Fuel-cell boat stalls on historic journey

The New Clermont seeks to recreate Fulton's 1807 journey from New York City to Albany in a new-fangled steamboat and demonstrate hydrogen's potential. But their fuel cells aren't playing along.
Thu, Sep 24 2009 at 3:36 PM EST
Read more: FUEL EFFICIENCY & MILEAGE, HYDROGEN FUEL

FLOATING AWAY: The New Clermont makes its way up the Hudson. (Photos courtesy New Clermont Project)

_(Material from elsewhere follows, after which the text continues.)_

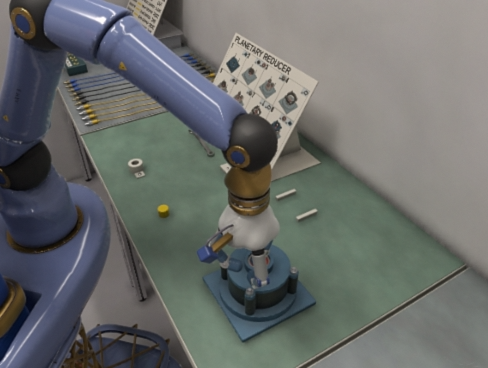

If all had gone well, the hydrogen fuel cell-powered New Clermont would be steaming its way up the Hudson River right now, to the roar of adulation from the throngs gathered on the bank. Instead, it’s marooned in New Hamburg, near Beacon, as the Rensselaer Polytechnic Institute (RPI) students who built her frantically try to figure out what’s wrong.

 
“We’re working on the boat as we speak,” said William Gathright, founder of the New Clermont Project, designed to commemorate the 202nd anniversary of Robert Fulton’s original Clermont steam craft and its journey from New York City to Albany.
 
“Just as Fulton sought to sought to prove the feasibility of steam power to the world, the New Clermont Project aims to prove the viability of green, pollution-free hydrogen fuel cells as a power source,” the group says. But to prove their case, it would be better if the 22-foot boat were moving.
 
Under the hood, so to speak, are two Plug Power 2.2-kilowatt fuel cells, built for replace batteries in forklift trucks. The boat makes around three horsepower, which is enough to get it moving four to seven miles per hour (depending on the tide).
 
The kickoff in New York was immediately beset with problems, because, as the New Clermont website recounts, the water was too choppy from Carnival line cruise ships for the 22-foot boat to tie up to Pier 84. That messed up the carefully planned press launch.
 
The second day’s journey on September 22, from Ossining (legendary home of Sing-Sing prison) north to Beacon was fraught, too, because one of the two cells quit and the current cut speeds to something like 2 mph. But they managed to keep moving, only resorting to the auxiliary gas engine to reach the dock in choppy water at Beacon. (Seems a shame that the waiting press had to see the boat coming in under fossil-fuel power.)
 
And the New Clermont is still docked, as the team—which includes nine students, only two of whom are in the boat at any one time—try to deal with what Gathright calls “a few more technical difficulties.” Scratching his head, he said, “There’s something funny about the interplay of two individually fine components, and it’s pesky to track it down. We’re still in diagnosis mode.”
 
At least they’re broken down within sight of Pete Seeger’s house. The Clearwater crew has been very helpful to the New Clermont team, Gathright said.
 
The voyagers can console themselves that fuel cells are known to be finicky, and I’ve seen many engineering teams bent over their laptops trying to figure out what’s wrong. In this case, it seems to be cells that don’t play well with others.
 
“Our Plug Power GenDrive fuel-cell units work wonderfully in the context of the materials handling environment, to power the forklifts for which they were designed,” says the blog. “The trolling motors we are using are flawless in the typical application attached to marine batteries. But combine the fuel cell units and the motors with some improbably long cables and the Law of Unintended Consequences takes effect.”
 
Despite their high-tech gloss, fuel cells are ancient. The principle—making electricity from the chemical reaction of hydrogen and oxygen—goes back to 1839, when Sir William Robert Grove (1811-1896), a larger-than-life figure who doubled as a barrister defending accused murderers, first demonstrated his “gas battery.” Grove also showed off a filament lightbulb before Edison. His fuel cell sat dormant until it got used in early space missions—providing clean drinking water and electricity.
 

Now fuel-cell vehicles are old hat, even if we haven’t been able to commercialize them yet because of high hydrogen and vehicle costs. But the technology continues to make rapid progress, and Honda, GM, Toyota and many others have very capable fuel-cell prototypes on the road. So we’re ready for a fuel-cell boat. And teething pains will eventually give way to regular sightings of hydrogen-powered craft on the mighty Hudson.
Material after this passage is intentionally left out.